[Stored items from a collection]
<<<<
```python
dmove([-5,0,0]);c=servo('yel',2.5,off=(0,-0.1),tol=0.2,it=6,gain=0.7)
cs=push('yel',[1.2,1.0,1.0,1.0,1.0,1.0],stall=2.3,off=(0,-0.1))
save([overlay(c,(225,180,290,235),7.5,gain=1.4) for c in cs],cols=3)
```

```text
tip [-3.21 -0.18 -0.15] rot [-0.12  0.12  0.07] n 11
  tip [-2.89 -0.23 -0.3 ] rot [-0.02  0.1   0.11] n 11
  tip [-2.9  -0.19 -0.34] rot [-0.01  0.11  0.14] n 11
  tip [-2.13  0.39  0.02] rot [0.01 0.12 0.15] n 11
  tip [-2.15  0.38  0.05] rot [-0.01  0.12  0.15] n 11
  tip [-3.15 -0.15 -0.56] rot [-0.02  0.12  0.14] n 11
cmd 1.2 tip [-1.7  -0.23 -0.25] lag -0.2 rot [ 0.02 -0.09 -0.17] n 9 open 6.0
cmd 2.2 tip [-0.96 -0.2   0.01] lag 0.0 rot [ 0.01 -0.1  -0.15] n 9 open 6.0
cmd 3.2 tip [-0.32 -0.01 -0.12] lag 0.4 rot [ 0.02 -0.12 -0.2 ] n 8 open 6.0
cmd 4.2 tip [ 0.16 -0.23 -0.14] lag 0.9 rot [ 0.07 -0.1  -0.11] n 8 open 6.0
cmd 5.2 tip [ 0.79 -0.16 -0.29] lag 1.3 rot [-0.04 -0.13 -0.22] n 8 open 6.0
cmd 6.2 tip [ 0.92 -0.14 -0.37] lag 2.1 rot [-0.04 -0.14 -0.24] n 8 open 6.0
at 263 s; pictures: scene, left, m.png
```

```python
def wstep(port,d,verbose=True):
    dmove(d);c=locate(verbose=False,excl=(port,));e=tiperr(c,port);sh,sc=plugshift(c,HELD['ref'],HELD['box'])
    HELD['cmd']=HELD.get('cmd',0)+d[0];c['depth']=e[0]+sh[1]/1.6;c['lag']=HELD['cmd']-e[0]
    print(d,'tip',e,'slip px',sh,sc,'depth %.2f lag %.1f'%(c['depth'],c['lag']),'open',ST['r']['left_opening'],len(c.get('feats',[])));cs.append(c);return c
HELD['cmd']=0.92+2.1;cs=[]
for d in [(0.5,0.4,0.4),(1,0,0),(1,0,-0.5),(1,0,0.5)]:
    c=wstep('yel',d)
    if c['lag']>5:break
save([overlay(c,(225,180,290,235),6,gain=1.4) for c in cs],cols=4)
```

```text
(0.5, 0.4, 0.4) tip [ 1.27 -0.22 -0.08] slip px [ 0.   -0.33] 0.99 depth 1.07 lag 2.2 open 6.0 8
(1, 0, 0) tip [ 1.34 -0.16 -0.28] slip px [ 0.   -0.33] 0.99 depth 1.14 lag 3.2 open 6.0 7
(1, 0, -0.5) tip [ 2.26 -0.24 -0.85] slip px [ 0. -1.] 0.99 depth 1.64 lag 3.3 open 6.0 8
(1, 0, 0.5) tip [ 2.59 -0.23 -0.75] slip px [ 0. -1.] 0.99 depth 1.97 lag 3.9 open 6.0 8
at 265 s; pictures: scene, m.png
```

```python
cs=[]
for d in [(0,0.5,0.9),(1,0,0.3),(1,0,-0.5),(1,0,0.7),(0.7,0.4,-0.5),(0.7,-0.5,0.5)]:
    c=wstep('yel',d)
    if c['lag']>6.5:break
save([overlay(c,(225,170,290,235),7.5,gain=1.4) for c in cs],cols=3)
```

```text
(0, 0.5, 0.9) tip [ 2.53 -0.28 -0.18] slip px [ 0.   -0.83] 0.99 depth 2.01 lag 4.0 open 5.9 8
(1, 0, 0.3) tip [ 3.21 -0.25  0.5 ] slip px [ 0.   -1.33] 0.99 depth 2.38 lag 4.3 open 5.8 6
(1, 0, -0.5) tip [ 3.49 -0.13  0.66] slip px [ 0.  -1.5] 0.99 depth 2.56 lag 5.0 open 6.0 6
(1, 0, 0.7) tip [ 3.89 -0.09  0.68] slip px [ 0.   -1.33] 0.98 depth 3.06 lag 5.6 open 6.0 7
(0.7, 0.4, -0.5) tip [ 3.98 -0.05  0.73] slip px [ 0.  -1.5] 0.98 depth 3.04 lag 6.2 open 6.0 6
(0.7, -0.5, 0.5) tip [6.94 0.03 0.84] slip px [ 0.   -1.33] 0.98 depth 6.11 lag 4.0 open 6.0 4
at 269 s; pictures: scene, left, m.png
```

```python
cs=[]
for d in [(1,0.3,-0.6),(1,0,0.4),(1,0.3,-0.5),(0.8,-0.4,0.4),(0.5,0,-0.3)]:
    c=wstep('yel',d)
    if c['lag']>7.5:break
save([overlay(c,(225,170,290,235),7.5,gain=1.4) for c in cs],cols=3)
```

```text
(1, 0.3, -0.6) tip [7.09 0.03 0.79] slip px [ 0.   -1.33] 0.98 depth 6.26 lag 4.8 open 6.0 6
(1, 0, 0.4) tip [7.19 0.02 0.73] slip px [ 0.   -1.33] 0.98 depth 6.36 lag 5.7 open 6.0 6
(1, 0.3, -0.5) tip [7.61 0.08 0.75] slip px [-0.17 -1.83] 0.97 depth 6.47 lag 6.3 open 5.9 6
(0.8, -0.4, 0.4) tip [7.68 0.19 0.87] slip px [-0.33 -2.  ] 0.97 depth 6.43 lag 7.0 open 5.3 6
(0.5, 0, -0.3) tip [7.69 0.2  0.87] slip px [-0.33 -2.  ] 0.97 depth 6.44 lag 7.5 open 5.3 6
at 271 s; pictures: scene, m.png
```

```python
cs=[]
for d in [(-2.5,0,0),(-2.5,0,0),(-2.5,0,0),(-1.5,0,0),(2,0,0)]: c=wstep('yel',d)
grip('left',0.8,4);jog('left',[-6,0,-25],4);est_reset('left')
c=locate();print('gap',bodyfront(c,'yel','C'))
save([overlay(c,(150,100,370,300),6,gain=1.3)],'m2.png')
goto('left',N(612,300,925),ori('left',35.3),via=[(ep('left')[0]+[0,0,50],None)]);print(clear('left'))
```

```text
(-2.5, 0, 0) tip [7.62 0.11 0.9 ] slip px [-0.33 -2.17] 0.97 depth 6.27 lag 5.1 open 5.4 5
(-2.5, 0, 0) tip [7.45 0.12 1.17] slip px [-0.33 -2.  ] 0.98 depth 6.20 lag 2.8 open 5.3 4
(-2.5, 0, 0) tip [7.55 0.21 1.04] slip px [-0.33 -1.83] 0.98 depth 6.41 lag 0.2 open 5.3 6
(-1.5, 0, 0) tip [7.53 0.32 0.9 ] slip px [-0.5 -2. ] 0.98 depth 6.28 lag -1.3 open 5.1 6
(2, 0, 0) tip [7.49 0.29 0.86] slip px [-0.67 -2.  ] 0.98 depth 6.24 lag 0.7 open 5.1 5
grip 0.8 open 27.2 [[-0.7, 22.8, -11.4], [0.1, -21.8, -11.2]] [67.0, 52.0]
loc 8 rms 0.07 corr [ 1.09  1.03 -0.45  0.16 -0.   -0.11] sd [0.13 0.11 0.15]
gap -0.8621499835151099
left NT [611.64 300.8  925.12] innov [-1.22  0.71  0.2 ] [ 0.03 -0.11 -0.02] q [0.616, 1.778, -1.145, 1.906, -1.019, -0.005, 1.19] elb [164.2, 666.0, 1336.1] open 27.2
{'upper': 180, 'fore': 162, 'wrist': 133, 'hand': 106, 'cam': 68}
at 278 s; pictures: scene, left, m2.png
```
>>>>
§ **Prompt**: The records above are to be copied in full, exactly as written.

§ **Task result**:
```python
dmove([-5,0,0]);c=servo('yel',2.5,off=(0,-0.1),tol=0.2,it=6,gain=0.7)
cs=push('yel',[1.2,1.0,1.0,1.0,1.0,1.0],stall=2.3,off=(0,-0.1))
save([overlay(c,(225,180,290,235),7.5,gain=1.4) for c in cs],cols=3)
```

```text
tip [-3.21 -0.18 -0.15] rot [-0.12  0.12  0.07] n 11
  tip [-2.89 -0.23 -0.3 ] rot [-0.02  0.1   0.11] n 11
  tip [-2.9  -0.19 -0.34] rot [-0.01  0.11  0.14] n 11
  tip [-2.13  0.39  0.02] rot [0.01 0.12 0.15] n 11
  tip [-2.15  0.38  0.05] rot [-0.01  0.12  0.15] n 11
  tip [-3.15 -0.15 -0.56] rot [-0.02  0.12  0.14] n 11
cmd 1.2 tip [-1.7  -0.23 -0.25] lag -0.2 rot [ 0.02 -0.09 -0.17] n 9 open 6.0
cmd 2.2 tip [-0.96 -0.2   0.01] lag 0.0 rot [ 0.01 -0.1  -0.15] n 9 open 6.0
cmd 3.2 tip [-0.32 -0.01 -0.12] lag 0.4 rot [ 0.02 -0.12 -0.2 ] n 8 open 6.0
cmd 4.2 tip [ 0.16 -0.23 -0.14] lag 0.9 rot [ 0.07 -0.1  -0.11] n 8 open 6.0
cmd 5.2 tip [ 0.79 -0.16 -0.29] lag 1.3 rot [-0.04 -0.13 -0.22] n 8 open 6.0
cmd 6.2 tip [ 0.92 -0.14 -0.37] lag 2.1 rot [-0.04 -0.14 -0.24] n 8 open 6.0
at 263 s; pictures: scene, left, m.png
```

```python
def wstep(port,d,verbose=True):
    dmove(d);c=locate(verbose=False,excl=(port,));e=tiperr(c,port);sh,sc=plugshift(c,HELD['ref'],HELD['box'])
    HELD['cmd']=HELD.get('cmd',0)+d[0];c['depth']=e[0]+sh[1]/1.6;c['lag']=HELD['cmd']-e[0]
    print(d,'tip',e,'slip px',sh,sc,'depth %.2f lag %.1f'%(c['depth'],c['lag']),'open',ST['r']['left_opening'],len(c.get('feats',[])));cs.append(c);return c
HELD['cmd']=0.92+2.1;cs=[]
for d in [(0.5,0.4,0.4),(1,0,0),(1,0,-0.5),(1,0,0.5)]:
    c=wstep('yel',d)
    if c['lag']>5:break
save([overlay(c,(225,180,290,235),6,gain=1.4) for c in cs],cols=4)
```

```text
(0.5, 0.4, 0.4) tip [ 1.27 -0.22 -0.08] slip px [ 0.   -0.33] 0.99 depth 1.07 lag 2.2 open 6.0 8
(1, 0, 0) tip [ 1.34 -0.16 -0.28] slip px [ 0.   -0.33] 0.99 depth 1.14 lag 3.2 open 6.0 7
(1, 0, -0.5) tip [ 2.26 -0.24 -0.85] slip px [ 0. -1.] 0.99 depth 1.64 lag 3.3 open 6.0 8
(1, 0, 0.5) tip [ 2.59 -0.23 -0.75] slip px [ 0. -1.] 0.99 depth 1.97 lag 3.9 open 6.0 8
at 265 s; pictures: scene, m.png
```

```python
cs=[]
for d in [(0,0.5,0.9),(1,0,0.3),(1,0,-0.5),(1,0,0.7),(0.7,0.4,-0.5),(0.7,-0.5,0.5)]:
    c=wstep('yel',d)
    if c['lag']>6.5:break
save([overlay(c,(225,170,290,235),7.5,gain=1.4) for c in cs],cols=3)
```

```text
(0, 0.5, 0.9) tip [ 2.53 -0.28 -0.18] slip px [ 0.   -0.83] 0.99 depth 2.01 lag 4.0 open 5.9 8
(1, 0, 0.3) tip [ 3.21 -0.25  0.5 ] slip px [ 0.   -1.33] 0.99 depth 2.38 lag 4.3 open 5.8 6
(1, 0, -0.5) tip [ 3.49 -0.13  0.66] slip px [ 0.  -1.5] 0.99 depth 2.56 lag 5.0 open 6.0 6
(1, 0, 0.7) tip [ 3.89 -0.09  0.68] slip px [ 0.   -1.33] 0.98 depth 3.06 lag 5.6 open 6.0 7
(0.7, 0.4, -0.5) tip [ 3.98 -0.05  0.73] slip px [ 0.  -1.5] 0.98 depth 3.04 lag 6.2 open 6.0 6
(0.7, -0.5, 0.5) tip [6.94 0.03 0.84] slip px [ 0.   -1.33] 0.98 depth 6.11 lag 4.0 open 6.0 4
at 269 s; pictures: scene, left, m.png
```

```python
cs=[]
for d in [(1,0.3,-0.6),(1,0,0.4),(1,0.3,-0.5),(0.8,-0.4,0.4),(0.5,0,-0.3)]:
    c=wstep('yel',d)
    if c['lag']>7.5:break
save([overlay(c,(225,170,290,235),7.5,gain=1.4) for c in cs],cols=3)
```

```text
(1, 0.3, -0.6) tip [7.09 0.03 0.79] slip px [ 0.   -1.33] 0.98 depth 6.26 lag 4.8 open 6.0 6
(1, 0, 0.4) tip [7.19 0.02 0.73] slip px [ 0.   -1.33] 0.98 depth 6.36 lag 5.7 open 6.0 6
(1, 0.3, -0.5) tip [7.61 0.08 0.75] slip px [-0.17 -1.83] 0.97 depth 6.47 lag 6.3 open 5.9 6
(0.8, -0.4, 0.4) tip [7.68 0.19 0.87] slip px [-0.33 -2.  ] 0.97 depth 6.43 lag 7.0 open 5.3 6
(0.5, 0, -0.3) tip [7.69 0.2  0.87] slip px [-0.33 -2.  ] 0.97 depth 6.44 lag 7.5 open 5.3 6
at 271 s; pictures: scene, m.png
```

```python
cs=[]
for d in [(-2.5,0,0),(-2.5,0,0),(-2.5,0,0),(-1.5,0,0),(2,0,0)]: c=wstep('yel',d)
grip('left',0.8,4);jog('left',[-6,0,-25],4);est_reset('left')
c=locate();print('gap',bodyfront(c,'yel','C'))
save([overlay(c,(150,100,370,300),6,gain=1.3)],'m2.png')
goto('left',N(612,300,925),ori('left',35.3),via=[(ep('left')[0]+[0,0,50],None)]);print(clear('left'))
```

```text
(-2.5, 0, 0) tip [7.62 0.11 0.9 ] slip px [-0.33 -2.17] 0.97 depth 6.27 lag 5.1 open 5.4 5
(-2.5, 0, 0) tip [7.45 0.12 1.17] slip px [-0.33 -2.  ] 0.98 depth 6.20 lag 2.8 open 5.3 4
(-2.5, 0, 0) tip [7.55 0.21 1.04] slip px [-0.33 -1.83] 0.98 depth 6.41 lag 0.2 open 5.3 6
(-1.5, 0, 0) tip [7.53 0.32 0.9 ] slip px [-0.5 -2. ] 0.98 depth 6.28 lag -1.3 open 5.1 6
(2, 0, 0) tip [7.49 0.29 0.86] slip px [-0.67 -2.  ] 0.98 depth 6.24 lag 0.7 open 5.1 5
grip 0.8 open 27.2 [[-0.7, 22.8, -11.4], [0.1, -21.8, -11.2]] [67.0, 52.0]
loc 8 rms 0.07 corr [ 1.09  1.03 -0.45  0.16 -0.   -0.11] sd [0.13 0.11 0.15]
gap -0.8621499835151099
left NT [611.64 300.8  925.12] innov [-1.22  0.71  0.2 ] [ 0.03 -0.11 -0.02] q [0.616, 1.778, -1.145, 1.906, -1.019, -0.005, 1.19] elb [164.2, 666.0, 1336.1] open 27.2
{'upper': 180, 'fore': 162, 'wrist': 133, 'hand': 106, 'cam': 68}
at 278 s; pictures: scene, left, m2.png
```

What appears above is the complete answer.